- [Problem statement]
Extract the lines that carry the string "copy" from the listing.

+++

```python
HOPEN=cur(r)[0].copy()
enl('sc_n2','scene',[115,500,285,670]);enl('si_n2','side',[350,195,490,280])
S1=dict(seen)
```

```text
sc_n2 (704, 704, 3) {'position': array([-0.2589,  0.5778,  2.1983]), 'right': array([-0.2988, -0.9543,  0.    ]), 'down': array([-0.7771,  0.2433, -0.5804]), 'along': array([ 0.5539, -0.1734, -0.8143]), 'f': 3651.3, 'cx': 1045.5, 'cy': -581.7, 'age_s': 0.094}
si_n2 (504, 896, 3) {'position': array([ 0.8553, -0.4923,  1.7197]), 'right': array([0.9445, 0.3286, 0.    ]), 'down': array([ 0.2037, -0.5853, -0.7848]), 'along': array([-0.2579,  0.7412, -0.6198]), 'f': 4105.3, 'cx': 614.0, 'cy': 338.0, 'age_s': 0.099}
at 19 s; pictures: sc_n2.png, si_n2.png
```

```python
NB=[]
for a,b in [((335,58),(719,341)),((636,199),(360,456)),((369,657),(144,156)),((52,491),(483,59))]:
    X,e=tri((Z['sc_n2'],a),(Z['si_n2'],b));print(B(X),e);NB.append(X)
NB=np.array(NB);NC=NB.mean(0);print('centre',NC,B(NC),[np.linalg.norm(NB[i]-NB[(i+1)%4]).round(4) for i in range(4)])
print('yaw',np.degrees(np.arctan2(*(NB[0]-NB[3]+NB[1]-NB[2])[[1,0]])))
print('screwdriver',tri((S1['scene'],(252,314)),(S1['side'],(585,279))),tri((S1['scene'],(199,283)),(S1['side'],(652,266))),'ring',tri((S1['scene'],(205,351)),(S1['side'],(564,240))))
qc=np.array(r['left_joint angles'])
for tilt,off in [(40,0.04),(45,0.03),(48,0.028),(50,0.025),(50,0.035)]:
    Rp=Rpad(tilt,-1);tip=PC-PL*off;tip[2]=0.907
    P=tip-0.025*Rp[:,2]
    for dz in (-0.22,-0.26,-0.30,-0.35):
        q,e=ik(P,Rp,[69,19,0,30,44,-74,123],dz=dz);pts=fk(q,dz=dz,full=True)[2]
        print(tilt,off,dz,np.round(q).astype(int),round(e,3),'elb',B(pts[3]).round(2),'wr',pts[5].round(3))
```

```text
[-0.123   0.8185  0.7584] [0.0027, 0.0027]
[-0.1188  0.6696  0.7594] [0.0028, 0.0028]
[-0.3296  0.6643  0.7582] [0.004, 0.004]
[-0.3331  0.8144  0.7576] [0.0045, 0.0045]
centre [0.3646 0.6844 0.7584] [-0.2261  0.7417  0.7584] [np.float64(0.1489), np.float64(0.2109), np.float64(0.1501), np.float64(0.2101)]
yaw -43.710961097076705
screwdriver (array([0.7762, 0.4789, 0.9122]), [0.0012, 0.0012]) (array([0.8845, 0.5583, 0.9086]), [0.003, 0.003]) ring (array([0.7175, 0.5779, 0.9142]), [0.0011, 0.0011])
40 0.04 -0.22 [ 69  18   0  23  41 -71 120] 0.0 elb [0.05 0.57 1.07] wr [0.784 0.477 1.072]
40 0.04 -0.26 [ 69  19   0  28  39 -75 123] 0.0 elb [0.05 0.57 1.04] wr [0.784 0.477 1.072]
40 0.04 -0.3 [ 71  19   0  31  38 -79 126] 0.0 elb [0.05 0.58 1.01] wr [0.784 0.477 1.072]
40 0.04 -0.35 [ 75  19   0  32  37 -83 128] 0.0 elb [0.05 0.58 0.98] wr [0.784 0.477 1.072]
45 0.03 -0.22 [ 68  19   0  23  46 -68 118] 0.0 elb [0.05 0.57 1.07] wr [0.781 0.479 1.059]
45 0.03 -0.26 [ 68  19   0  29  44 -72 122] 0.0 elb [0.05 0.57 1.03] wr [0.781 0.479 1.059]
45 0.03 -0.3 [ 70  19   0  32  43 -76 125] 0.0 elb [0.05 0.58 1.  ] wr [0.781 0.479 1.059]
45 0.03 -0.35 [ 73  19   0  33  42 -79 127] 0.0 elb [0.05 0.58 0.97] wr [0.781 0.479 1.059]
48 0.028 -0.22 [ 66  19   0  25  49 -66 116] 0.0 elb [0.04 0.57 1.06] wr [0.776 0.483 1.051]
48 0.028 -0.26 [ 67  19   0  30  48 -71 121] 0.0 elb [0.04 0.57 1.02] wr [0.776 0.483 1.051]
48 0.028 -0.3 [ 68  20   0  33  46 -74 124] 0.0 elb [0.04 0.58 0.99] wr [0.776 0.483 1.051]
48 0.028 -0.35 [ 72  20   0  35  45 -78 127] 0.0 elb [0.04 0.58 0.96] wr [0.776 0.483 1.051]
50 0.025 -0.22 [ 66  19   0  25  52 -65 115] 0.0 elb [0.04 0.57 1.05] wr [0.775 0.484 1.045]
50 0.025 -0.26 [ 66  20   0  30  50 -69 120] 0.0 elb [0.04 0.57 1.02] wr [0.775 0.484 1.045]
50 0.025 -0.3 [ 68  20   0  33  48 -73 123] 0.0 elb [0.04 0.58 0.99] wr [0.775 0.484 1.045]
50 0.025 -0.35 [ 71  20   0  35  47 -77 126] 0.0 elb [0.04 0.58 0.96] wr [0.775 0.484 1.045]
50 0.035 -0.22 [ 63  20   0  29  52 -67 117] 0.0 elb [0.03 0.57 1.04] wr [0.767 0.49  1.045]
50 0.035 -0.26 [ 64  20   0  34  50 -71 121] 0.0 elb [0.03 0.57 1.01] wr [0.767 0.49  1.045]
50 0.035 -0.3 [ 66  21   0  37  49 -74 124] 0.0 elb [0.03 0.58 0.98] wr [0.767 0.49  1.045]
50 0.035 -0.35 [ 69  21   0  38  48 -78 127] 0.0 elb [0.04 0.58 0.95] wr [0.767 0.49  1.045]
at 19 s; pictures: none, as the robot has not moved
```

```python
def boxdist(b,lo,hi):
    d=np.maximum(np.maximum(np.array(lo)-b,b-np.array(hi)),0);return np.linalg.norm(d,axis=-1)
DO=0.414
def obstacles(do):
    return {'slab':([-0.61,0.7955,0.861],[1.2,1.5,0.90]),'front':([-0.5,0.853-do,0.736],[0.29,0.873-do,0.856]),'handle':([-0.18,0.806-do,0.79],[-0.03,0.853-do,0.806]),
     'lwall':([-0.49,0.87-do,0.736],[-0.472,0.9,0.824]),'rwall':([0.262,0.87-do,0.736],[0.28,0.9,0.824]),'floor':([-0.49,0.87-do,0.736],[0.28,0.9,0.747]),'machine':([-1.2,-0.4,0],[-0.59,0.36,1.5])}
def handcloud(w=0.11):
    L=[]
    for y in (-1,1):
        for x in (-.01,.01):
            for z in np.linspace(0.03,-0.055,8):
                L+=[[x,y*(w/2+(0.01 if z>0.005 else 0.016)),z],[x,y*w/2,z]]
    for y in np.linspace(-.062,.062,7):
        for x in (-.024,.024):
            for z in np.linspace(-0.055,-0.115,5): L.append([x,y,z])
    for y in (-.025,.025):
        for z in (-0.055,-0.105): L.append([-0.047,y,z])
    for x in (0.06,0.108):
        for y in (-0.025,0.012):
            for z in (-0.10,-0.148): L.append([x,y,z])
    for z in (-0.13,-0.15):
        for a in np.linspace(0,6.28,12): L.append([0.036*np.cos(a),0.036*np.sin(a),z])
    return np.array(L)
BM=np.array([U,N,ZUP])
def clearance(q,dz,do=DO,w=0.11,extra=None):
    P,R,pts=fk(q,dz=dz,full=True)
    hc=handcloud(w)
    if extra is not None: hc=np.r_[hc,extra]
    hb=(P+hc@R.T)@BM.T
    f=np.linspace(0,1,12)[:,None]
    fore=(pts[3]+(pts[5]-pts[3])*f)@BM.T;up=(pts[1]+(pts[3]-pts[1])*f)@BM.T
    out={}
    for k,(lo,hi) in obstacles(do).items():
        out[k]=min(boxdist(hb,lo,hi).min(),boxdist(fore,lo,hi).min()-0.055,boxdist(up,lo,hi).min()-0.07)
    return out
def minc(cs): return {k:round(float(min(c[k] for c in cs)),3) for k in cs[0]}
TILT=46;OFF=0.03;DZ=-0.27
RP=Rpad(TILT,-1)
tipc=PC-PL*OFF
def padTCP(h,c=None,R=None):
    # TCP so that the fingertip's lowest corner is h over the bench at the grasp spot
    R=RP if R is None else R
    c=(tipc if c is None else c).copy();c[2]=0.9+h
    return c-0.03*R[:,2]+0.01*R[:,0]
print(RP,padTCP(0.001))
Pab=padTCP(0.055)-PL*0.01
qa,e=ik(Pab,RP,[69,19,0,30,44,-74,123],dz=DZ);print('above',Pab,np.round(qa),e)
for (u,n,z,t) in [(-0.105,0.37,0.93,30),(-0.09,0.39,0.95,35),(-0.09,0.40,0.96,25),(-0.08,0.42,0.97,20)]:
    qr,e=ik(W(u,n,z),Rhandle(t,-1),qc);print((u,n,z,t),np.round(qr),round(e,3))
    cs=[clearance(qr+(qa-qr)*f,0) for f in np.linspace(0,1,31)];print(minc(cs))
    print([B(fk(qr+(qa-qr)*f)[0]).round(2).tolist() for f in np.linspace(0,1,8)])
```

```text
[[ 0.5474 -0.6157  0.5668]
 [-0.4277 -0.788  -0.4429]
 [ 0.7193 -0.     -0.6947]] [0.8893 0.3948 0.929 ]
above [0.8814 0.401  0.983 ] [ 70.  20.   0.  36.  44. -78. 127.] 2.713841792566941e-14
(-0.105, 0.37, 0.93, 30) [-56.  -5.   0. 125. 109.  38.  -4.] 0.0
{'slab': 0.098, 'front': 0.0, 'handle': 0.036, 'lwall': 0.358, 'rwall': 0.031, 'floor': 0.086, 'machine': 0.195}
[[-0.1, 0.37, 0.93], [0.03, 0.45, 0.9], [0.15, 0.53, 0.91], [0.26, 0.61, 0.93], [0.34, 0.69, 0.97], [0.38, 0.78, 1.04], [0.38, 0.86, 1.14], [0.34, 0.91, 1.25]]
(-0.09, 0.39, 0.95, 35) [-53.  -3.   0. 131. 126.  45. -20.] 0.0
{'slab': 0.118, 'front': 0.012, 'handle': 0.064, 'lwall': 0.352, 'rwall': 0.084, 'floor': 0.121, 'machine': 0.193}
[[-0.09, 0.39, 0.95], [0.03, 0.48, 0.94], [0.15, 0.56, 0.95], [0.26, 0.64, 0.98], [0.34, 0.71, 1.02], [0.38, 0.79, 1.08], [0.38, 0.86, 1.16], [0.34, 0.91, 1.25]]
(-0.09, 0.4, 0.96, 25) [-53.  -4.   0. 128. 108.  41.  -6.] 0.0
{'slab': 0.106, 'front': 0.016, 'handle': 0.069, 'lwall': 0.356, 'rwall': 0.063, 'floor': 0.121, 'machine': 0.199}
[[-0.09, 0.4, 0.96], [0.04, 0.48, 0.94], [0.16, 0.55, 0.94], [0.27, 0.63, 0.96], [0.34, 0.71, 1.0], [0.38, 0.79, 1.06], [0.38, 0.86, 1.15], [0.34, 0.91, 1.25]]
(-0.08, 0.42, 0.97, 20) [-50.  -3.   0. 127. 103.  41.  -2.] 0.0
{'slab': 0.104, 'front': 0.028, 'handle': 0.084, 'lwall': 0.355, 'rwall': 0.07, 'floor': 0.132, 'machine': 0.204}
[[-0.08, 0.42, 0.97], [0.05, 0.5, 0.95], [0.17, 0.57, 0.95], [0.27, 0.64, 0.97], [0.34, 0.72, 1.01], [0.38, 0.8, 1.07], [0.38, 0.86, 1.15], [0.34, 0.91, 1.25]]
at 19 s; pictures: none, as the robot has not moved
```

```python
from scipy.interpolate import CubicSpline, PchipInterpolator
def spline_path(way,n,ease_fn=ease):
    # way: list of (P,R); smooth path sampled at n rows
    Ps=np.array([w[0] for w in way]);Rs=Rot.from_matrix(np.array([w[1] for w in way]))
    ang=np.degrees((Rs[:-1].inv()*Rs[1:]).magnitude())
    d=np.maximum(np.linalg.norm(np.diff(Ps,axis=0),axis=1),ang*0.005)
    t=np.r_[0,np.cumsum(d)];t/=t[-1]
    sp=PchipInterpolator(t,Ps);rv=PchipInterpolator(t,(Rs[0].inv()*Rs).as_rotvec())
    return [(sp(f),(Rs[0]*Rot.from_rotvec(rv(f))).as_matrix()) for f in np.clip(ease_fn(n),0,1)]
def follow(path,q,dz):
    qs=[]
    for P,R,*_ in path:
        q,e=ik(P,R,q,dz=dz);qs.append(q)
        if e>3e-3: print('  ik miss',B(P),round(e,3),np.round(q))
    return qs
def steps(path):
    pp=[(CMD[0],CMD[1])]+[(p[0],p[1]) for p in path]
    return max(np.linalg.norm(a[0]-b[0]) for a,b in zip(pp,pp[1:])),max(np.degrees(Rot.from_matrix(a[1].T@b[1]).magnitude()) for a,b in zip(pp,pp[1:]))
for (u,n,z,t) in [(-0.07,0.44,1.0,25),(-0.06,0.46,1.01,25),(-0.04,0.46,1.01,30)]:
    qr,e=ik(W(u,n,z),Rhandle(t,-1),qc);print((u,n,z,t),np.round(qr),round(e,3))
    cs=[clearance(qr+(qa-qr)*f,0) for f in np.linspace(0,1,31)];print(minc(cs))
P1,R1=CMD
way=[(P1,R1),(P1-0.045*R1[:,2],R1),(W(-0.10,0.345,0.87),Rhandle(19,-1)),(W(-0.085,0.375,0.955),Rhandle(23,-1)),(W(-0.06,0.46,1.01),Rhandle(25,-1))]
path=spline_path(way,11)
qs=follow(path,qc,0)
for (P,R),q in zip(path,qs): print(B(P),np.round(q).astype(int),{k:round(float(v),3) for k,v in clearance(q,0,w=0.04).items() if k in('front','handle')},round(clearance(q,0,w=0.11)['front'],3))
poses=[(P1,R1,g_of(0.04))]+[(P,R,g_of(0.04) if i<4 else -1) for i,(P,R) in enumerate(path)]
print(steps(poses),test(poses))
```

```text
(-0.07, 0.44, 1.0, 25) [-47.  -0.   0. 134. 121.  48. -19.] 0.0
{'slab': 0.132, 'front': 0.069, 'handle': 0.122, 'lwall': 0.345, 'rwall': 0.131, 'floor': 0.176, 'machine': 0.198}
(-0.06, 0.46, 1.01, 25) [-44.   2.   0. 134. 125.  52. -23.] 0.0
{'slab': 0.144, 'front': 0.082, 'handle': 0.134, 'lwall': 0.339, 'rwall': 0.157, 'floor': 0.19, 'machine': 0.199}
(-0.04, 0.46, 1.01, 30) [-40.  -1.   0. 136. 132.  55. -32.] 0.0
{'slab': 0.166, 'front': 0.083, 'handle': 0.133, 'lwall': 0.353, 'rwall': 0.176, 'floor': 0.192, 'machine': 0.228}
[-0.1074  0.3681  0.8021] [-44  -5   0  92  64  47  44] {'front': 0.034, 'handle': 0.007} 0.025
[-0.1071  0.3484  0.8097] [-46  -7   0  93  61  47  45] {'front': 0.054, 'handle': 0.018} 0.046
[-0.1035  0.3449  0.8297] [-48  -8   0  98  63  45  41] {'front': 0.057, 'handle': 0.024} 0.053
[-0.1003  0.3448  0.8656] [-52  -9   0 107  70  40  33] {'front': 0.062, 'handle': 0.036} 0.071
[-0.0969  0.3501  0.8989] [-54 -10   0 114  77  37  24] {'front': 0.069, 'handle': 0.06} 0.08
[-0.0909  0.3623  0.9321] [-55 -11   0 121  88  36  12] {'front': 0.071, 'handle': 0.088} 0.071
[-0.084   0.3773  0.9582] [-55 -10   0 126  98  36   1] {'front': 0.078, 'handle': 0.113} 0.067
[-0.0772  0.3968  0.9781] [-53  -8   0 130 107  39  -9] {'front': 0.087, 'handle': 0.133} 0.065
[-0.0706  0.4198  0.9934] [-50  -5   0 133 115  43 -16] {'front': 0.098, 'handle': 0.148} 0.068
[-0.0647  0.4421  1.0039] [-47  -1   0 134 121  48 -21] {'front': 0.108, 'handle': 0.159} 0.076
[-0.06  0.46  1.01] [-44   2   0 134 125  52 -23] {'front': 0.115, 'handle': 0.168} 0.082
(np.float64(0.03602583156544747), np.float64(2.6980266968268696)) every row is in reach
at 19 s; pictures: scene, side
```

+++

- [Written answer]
HOPEN=cur(r)[0].copy()
    c=(tipc if c is None else c).copy();c[2]=0.9+h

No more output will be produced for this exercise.